もしかしたら、このままiPhoneを落としてしまうのでは? と手を振るわせながらも断崖絶壁の上から撮った青い海。
 ちなみに、プレムアムのマデイラは甘口のほうから「マルバジーア」「ブアル」「ヴェルデーリョ」「セルシアル」とブドウ品種が決まっている。Mさんの好みは「ブアル」、私は「セルシアル」で、温と冷の好みは甘口と辛口に分かれた。ただ、辛口といっても「セルシアル」で残糖分がスパークリングワインの半甘口タイプ「ドゥミ・セック」と同じぐらいある。甘いには甘いが、同じポルトガルの酒精強化ワインとして有名なポートと違って酸味が高いので、後味が爽やかなのがマデイラの共通した特徴でもある。
 もうひとつポートとの大きな違いは、マデイラは加熱して酸化させてしまうこと。瓶詰めされた商品は既に酸化しているので、抜栓してから半永久的に風味が変わらないという利点がある。だから、3日間のワイナリー訪問中に自分の年より古いマデイラを何度飲ませていただいたことか! もうすでに栓は空いているから、惜しげもなく両親の生まれ年とか祖母が生まれるより前だろう、という古いマデイラの味見をさせてくれた。とはいえこちらは、いいコメントをしないと…と毎回緊張したのだが。
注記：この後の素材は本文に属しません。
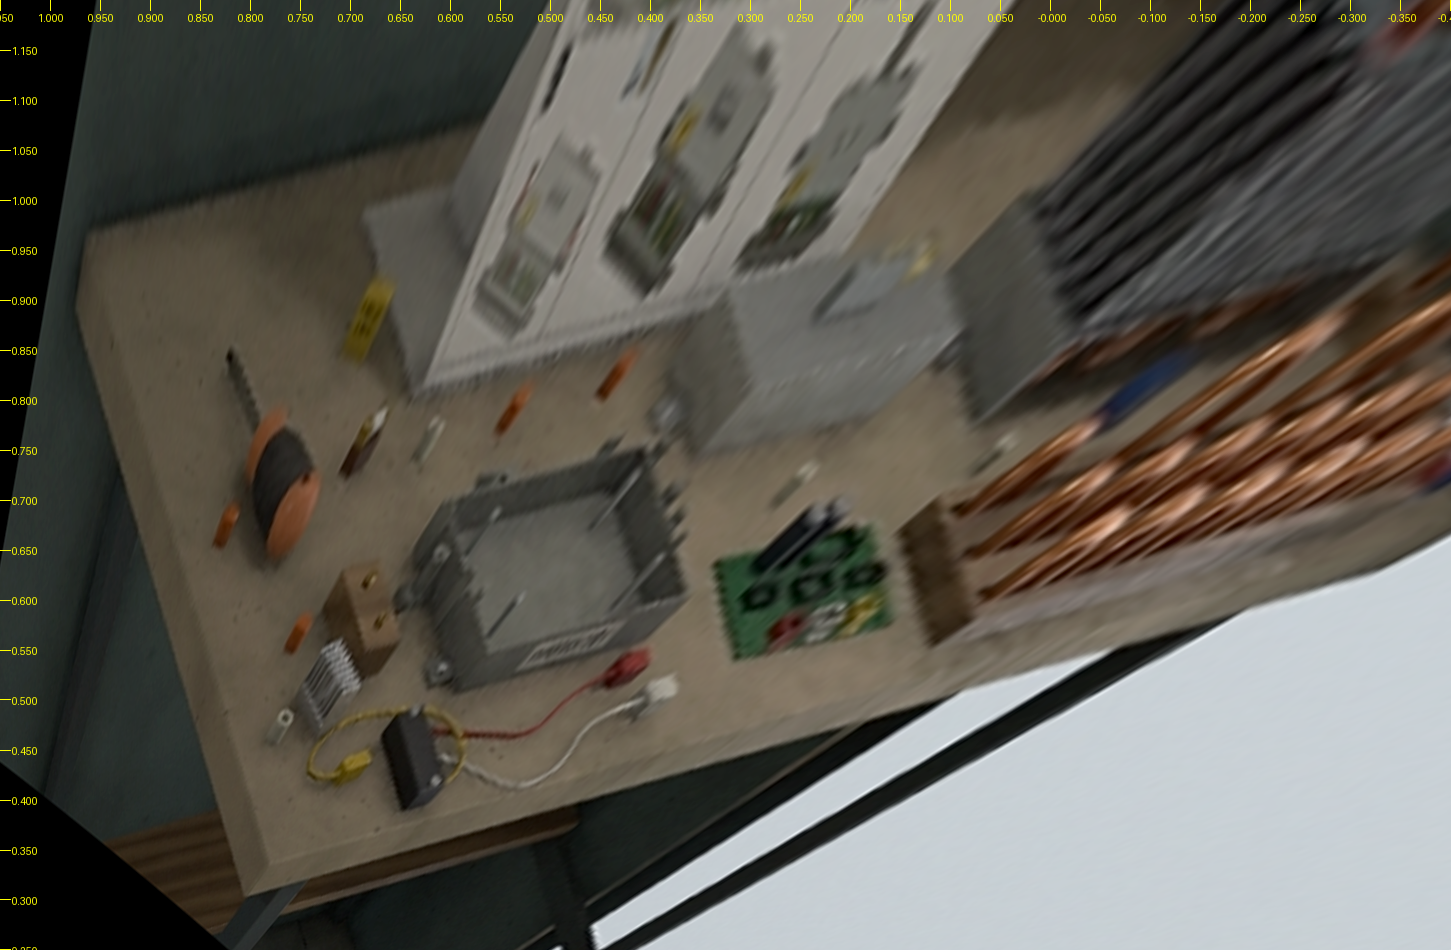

 私たちの訪問中にちょうどブドウの収穫祭が始まって、街の目抜き通りの広い遊歩道には屋台のバーがいくつも出ていた。商店が並ぶ大通りで、遊歩道が真ん中にあり車道がその両脇を挟んでいる。立派な街路樹の木陰もあり、通る風が心地よい。たくさんの人が、飲んだり話したり散歩をしたり、ゆったりとした時間が流れていた。そこでマデイラ島のバーテンダー協会の会長さんがいるのをMさんが見つけて挨拶をすると、ノリのよい会長さんから「じゃあ、ひとつ一緒に作ってみるか?」と声がかかり、マデイラ&ジャパンのバーテンダー二人が並んでBGMに合わせるようにシェイカーを振る、という即興が披露された。近くのベンチで飲んでいる人たちからも拍手喝采で、大いに盛り上がった。

 帰路はリスボンで4時間ほど待ち時間があったので、少し観光でもしよう、ということになった。ジェロニモス修道院やベレンの塔も見たいという欲望はあるのだが、やはり女子は花より団子で二人は食欲にまかせてある目的地へと足を急がせた。リスボン名物のお菓子を食べたかったのだ。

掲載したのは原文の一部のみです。